Перед лицом массовой мобилизации рабочих Санкт-Петербурга власти могли выбрать один из нескольких сценариев: пойти навстречу требованиям и начать политическую реформу или, приняв петицию и пообещав рассмотреть ее, постепенно спустить вопрос «на тормозах», дождавшись спада протестного движения. Был избран третий вариант, соответствующий обычному отношению к массовому обществу: просто проигнорировать петицию и восстановить порядок полицейскими мерами. В условиях современной массы людей, сплоченных общей целью, при существовавших тогда технологиях контроля толпы, это заведомо означало применение крайних форм насилия. Утром воскресенья 9 января в разных частях города, в том числе у самого Зимнего дворца, толпы рабочих, направлявшихся к императорской резиденции, были остановлены войсками. После предупреждений и требований разойтись толпа рассекалась казаками, на скаку бивших людей шашками — плашмя (за неимением резиновых дубинок) или рубивших лезвием. В случае упорства, по толпе давались залпы из винтовок.
По официальным данным, в результате разгона демонстраций погибли 130 и были ранены около 300 человек. Возможно, число жертв было в полтора-два раза выше (особенно раненых), но это не были многие тысячи, как утверждала революционная и иностранная пресса, ссылаясь на слухи. Эти слухи (о пяти или даже двадцати тысячах жертв) передавали в количественной форме масштаб потрясения от самого факта расстрела мирной демонстрации. Почти за 80 лет до этого, 14 декабря 1825 г., при подавлении выступления декабристов от залпов картечи, по некоторым данным, погибли 970 горожан (не считая восставших), большей частью «черни». Эта цифра в несколько раз превышает число жертв 9 января 1905 г., однако тогда она не вызвала особого эмоционального отклика современников и даже интереса к точным подсчетам. В этом и заключается принципиальное отличие ситуации начала ХХ века: «чернь» стала частью массового общества, заявившего о своих правах, как новой версии нации. Расстрел демонстрации 9 января получил колоссальный резонанс не в силу некой небывалой жестокости властей, а потому, что наглядно продемонстрировал принципиальную враждебность режима русской национальной империи практически для всех групп политической солидарности (наций) Северной Евразии, подданных Российской империи.
«Кровавое воскресенье» 9 января 1905 г. было воспринято как начало революции.

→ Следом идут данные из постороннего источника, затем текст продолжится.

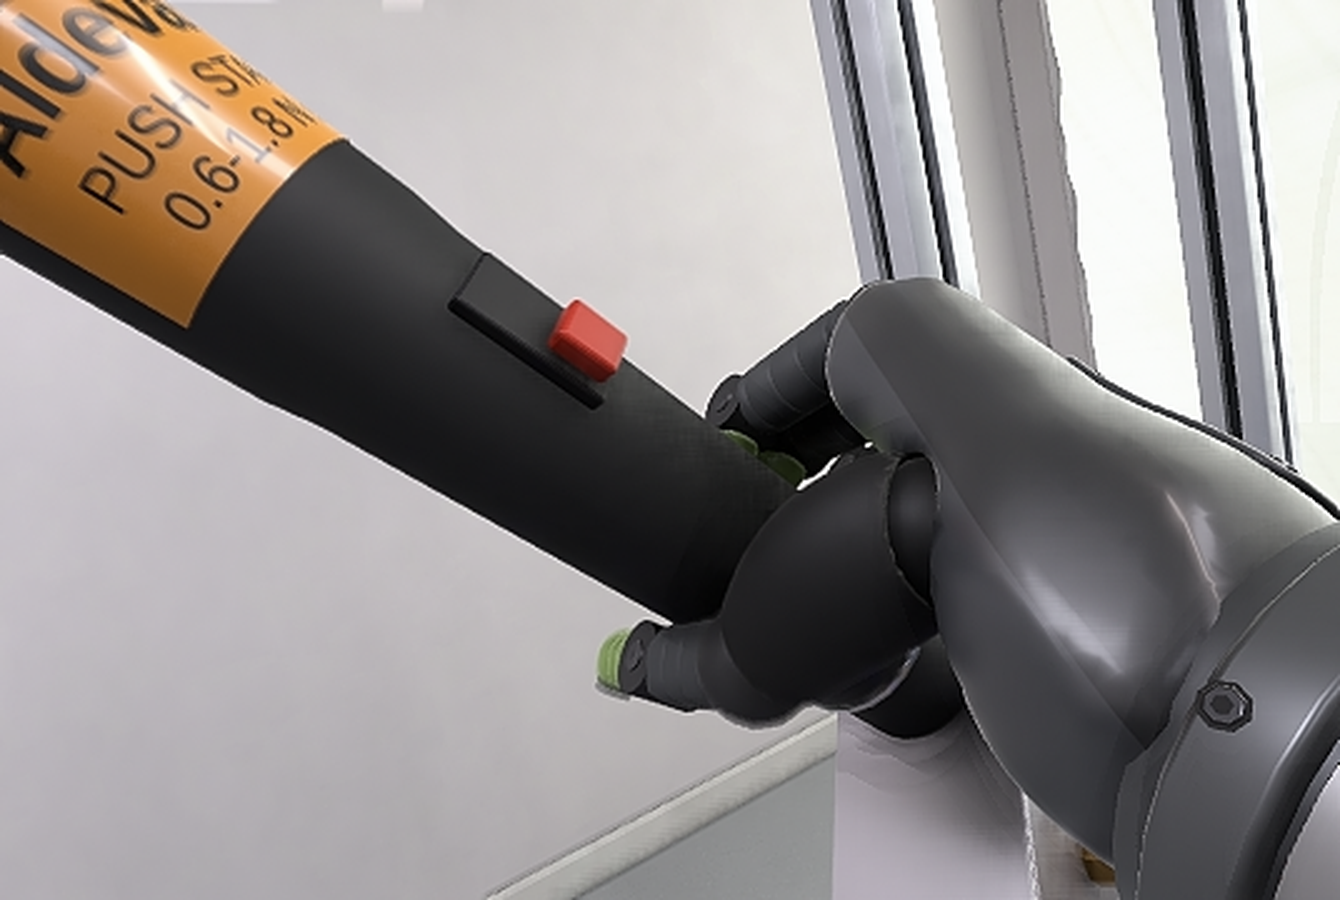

Действительно, за ним последовали расширение протестного движения и эскалация насилия, параллельно с нарастающей катастрофой в войне с Японией.
По сути же, политический кризис 1905 г. стал выражением уже свершившейся социальной революции. Городское массовое общество превратилось в самостоятельную социально-экономическую силу, разделенную на «классы» по материальному уровню и способу внутригрупповой координации (публичная сфера заочного общения через тексты — у членов общественности, непосредственное общение и прямое коллективное действие — у городских низов). К концу 1904 г. в каждом из этих слоев распространилось вполне отчетливое понимание собственных групповых интересов и сформировалось представление о тактике борьбы, а главное, появилось ощущение межгрупповой солидарности. Именно это широкое чувство осмысленной солидарности превратило отдельные демонстрации, банкеты с протестными тостами и теракты в политическую революцию как единый процесс, преследующий определенный результат.

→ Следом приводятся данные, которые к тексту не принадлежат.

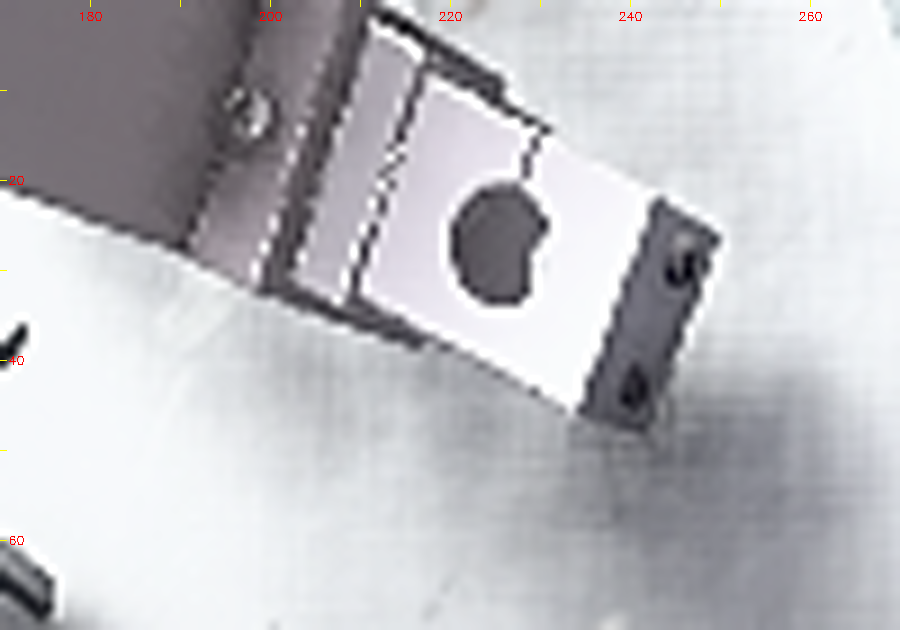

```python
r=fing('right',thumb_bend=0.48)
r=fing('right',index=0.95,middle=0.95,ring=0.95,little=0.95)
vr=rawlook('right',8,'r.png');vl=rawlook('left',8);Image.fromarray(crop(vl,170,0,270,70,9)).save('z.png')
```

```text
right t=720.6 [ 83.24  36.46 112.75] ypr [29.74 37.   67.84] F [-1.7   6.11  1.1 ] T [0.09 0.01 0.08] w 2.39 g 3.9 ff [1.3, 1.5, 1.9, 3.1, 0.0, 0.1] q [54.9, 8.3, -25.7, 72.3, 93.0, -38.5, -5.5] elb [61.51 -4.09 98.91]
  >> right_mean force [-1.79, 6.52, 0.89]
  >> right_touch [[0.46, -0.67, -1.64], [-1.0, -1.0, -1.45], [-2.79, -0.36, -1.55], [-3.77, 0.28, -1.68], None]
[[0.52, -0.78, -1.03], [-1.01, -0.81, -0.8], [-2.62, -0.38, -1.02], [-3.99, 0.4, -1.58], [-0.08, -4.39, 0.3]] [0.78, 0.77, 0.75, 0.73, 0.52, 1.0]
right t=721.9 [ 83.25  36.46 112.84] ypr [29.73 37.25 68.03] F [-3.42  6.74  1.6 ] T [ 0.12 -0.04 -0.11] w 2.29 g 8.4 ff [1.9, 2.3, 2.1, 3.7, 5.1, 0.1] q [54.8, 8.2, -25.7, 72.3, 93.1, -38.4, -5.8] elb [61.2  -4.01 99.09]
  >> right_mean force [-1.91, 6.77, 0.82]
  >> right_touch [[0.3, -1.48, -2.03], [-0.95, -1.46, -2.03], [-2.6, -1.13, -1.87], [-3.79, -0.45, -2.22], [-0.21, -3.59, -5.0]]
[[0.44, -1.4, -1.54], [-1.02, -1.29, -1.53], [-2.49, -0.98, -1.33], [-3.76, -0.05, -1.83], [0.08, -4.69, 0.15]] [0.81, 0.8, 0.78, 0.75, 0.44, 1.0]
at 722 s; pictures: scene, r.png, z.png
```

Собственно революционеры составляли ничтожную часть городского массового общества, и Департамент полиции вполне обоснованно полагал, что держит антиправительственную деятельность под контролем. В начале 1905 г. в партии социалистов-революционеров состояло от 1500 до 2000 членов, социал-демократами числили себя от 2500 до 8400 человек, по самым щедрым подсчетам. Некоторые члены этих партий входили в Союз Освобождения, который к марту 1905 г. насчитывал 1600 членов. Наиболее радикальная часть вступала в анархистские группы, которые к этому времени достигали нескольких тысяч участников. Еврейский Бунд обгонял по численности все левые общероссийские партии, насчитывая в своих рядах до 23000 членов, к тому же сконцентрированных в пределах черты оседлости. (Многочисленность Бунда объясняется тем, что среди его членов большинство составляли рядовые рабочие — грамотные, привычные к чтению абстрактных текстов, тогда как основу остальных партий составляли интеллигенты — профессиональные революционеры.) Но даже если к бундовцам прибавить всех прочих активных революционеров, суммарная цифра не объяснит повсеместности и массовости проявления протеста.
Строго говоря, в 1905 г. происходили все те же события, что и в предыдущем году, только во все возрастающих масштабах. Главным же отличием было то, что и протестующие, и правительство теперь знали, что эти отдельные события — проявления революции, и что они не прекратятся до ее победы.